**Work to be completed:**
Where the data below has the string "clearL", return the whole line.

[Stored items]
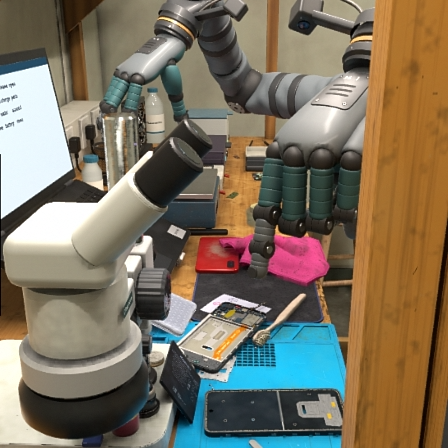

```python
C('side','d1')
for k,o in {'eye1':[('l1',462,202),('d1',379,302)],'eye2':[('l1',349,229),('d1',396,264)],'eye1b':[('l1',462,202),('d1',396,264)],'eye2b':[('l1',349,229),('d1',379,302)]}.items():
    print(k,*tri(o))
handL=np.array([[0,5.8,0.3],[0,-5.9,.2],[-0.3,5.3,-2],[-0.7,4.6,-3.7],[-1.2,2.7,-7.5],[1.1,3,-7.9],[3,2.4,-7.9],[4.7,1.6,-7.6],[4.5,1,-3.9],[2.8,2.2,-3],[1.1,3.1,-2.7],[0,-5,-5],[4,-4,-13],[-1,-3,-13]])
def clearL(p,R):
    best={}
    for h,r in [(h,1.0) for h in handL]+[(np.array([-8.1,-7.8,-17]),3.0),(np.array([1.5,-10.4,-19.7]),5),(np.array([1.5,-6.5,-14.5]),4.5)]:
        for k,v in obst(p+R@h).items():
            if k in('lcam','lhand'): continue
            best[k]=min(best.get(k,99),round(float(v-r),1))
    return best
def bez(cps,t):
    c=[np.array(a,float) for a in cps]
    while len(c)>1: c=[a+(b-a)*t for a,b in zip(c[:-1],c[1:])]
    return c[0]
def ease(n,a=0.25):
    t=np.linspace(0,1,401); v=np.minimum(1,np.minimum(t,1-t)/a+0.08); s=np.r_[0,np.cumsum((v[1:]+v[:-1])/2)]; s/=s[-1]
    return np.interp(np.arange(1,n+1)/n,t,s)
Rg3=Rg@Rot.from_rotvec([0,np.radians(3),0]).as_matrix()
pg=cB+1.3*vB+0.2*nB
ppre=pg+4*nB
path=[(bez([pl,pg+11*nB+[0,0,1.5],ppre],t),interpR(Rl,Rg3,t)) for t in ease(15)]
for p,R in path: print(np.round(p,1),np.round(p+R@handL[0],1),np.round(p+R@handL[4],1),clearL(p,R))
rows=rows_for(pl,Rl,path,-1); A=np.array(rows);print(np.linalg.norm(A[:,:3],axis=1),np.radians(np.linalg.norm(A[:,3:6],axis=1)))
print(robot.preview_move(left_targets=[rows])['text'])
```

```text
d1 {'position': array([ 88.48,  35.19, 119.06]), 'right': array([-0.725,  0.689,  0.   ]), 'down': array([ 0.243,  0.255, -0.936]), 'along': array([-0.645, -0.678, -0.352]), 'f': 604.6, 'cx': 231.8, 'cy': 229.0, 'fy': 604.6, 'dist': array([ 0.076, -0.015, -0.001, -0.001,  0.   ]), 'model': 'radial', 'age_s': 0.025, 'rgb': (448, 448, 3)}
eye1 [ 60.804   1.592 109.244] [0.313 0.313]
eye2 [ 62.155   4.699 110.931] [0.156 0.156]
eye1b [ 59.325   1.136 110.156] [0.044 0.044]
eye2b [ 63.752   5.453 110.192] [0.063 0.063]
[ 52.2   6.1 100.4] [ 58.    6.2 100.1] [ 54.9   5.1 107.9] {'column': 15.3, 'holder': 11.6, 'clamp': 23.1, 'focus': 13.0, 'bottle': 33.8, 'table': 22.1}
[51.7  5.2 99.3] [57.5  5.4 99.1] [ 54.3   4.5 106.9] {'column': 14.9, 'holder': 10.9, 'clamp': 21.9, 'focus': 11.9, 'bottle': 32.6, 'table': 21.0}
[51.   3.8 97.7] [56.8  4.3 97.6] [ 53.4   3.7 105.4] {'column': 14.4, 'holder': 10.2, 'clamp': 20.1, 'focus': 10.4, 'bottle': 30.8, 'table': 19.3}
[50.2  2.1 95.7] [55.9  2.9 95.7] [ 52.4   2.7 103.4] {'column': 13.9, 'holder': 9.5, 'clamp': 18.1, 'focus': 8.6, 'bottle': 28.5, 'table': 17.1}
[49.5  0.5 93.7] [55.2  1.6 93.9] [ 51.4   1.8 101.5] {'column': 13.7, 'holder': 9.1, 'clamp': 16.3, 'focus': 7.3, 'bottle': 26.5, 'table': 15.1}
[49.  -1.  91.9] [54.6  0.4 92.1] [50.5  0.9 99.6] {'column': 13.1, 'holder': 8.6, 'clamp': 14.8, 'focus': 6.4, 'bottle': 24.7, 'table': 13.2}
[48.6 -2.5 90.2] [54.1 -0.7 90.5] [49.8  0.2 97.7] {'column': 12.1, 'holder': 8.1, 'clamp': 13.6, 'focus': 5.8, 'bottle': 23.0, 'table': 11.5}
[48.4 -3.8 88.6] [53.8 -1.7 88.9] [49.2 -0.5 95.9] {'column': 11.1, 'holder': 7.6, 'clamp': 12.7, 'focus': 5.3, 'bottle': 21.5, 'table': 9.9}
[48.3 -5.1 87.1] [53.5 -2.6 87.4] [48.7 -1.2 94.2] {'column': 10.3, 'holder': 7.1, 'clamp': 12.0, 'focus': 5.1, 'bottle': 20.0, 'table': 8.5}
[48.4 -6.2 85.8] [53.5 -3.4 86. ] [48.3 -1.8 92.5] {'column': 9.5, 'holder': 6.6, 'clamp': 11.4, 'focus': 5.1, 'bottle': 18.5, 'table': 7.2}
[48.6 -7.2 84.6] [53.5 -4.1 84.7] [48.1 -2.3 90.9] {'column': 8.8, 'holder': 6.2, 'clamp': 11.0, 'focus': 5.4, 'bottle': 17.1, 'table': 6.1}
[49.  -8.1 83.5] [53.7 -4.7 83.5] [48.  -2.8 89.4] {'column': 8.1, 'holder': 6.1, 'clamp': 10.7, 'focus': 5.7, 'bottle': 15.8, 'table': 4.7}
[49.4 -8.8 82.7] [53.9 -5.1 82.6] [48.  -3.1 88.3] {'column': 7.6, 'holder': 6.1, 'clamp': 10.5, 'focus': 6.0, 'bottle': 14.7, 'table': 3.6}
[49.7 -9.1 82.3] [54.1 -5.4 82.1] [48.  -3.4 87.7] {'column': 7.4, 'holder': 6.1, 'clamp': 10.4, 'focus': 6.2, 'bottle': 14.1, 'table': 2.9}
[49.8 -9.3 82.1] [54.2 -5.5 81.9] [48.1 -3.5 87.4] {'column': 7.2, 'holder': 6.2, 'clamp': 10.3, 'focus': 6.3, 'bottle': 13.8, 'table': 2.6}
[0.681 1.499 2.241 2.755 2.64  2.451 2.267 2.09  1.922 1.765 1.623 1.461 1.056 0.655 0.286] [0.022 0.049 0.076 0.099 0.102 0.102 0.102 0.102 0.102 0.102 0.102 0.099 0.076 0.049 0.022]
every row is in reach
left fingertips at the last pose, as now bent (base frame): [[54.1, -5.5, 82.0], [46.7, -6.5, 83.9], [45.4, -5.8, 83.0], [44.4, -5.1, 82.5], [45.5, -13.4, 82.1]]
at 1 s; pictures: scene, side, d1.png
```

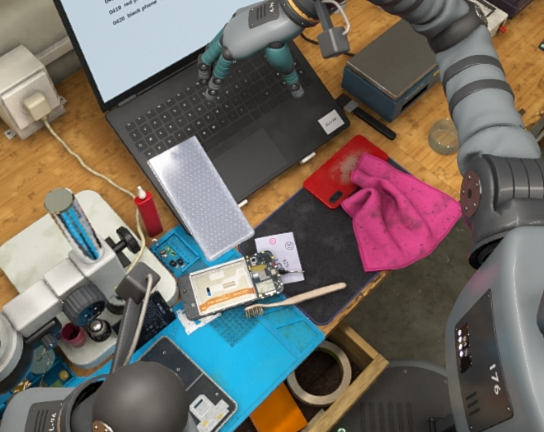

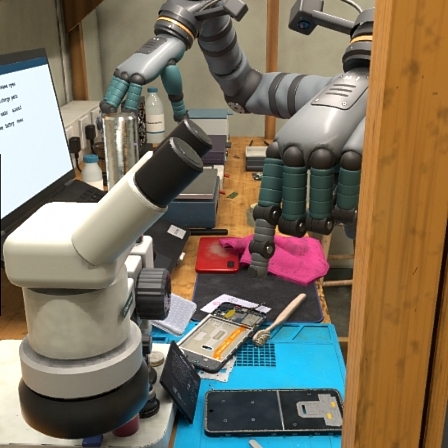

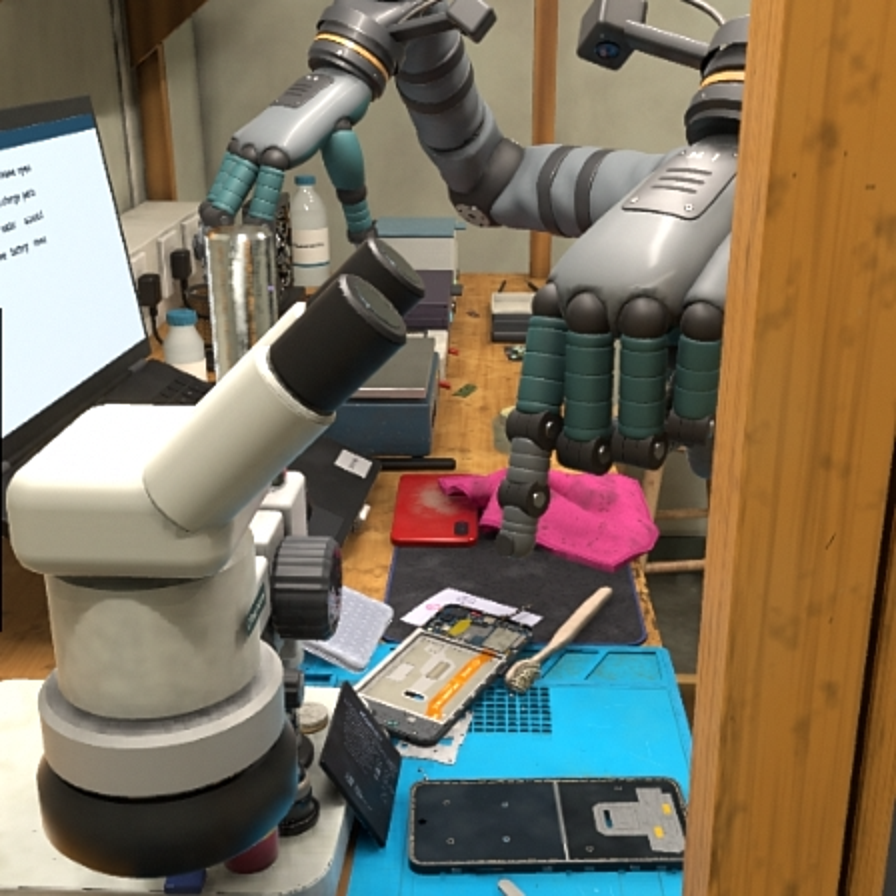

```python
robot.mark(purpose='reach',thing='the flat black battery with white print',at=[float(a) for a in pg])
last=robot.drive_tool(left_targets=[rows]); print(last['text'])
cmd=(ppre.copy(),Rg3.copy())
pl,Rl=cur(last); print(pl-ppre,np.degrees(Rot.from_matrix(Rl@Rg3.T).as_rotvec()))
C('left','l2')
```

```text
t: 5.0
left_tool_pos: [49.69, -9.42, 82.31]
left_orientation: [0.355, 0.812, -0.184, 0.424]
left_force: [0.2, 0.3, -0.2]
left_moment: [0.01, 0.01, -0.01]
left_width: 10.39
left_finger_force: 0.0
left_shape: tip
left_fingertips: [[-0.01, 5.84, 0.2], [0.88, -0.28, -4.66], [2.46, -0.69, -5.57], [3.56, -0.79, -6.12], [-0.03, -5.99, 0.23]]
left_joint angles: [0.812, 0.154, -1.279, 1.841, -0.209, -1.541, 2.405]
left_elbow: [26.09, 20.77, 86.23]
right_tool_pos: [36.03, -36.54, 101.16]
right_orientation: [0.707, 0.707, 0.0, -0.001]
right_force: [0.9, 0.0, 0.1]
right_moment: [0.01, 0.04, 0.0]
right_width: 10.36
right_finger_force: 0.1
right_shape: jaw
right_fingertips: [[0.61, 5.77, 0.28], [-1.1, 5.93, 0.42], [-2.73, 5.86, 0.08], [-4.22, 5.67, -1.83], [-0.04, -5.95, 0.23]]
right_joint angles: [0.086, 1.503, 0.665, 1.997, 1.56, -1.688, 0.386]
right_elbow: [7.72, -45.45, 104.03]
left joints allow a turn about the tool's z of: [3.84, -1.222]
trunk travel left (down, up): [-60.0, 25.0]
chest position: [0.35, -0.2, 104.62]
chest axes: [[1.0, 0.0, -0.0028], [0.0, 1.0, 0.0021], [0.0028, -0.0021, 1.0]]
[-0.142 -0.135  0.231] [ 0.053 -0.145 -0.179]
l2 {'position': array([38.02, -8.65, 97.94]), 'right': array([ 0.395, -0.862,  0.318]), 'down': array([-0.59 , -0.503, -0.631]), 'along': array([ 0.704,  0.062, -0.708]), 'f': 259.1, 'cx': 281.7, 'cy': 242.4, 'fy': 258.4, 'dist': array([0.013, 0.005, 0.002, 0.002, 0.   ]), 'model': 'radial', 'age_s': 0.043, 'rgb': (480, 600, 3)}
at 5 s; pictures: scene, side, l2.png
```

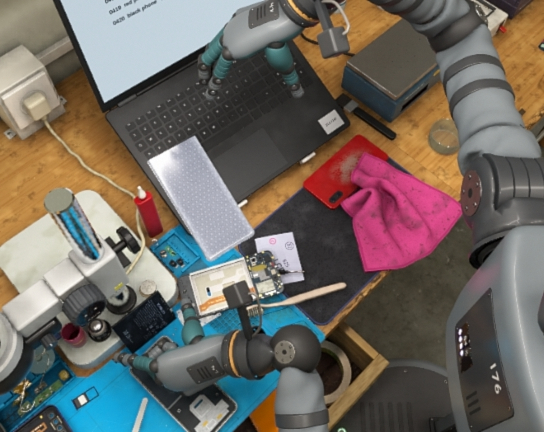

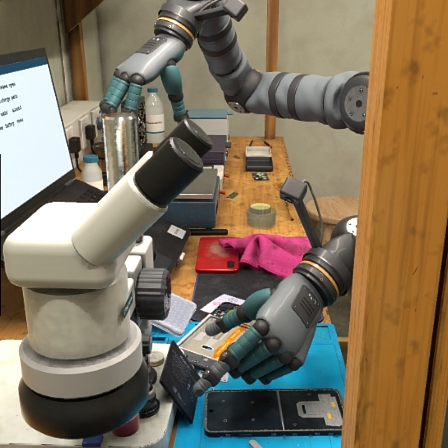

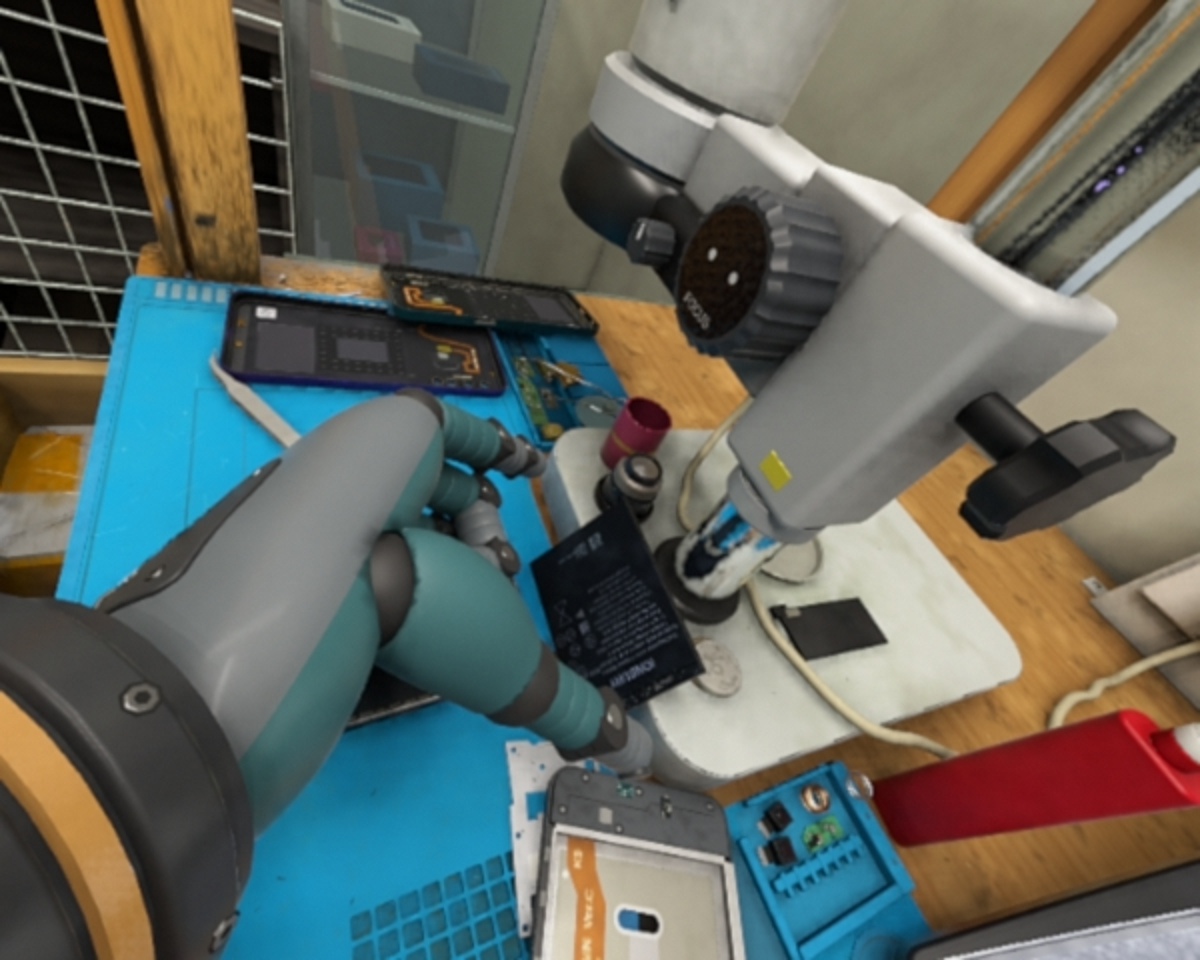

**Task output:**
def clearL(p,R):
for p,R in path: print(np.round(p,1),np.round(p+R@handL[0],1),np.round(p+R@handL[4],1),clearL(p,R))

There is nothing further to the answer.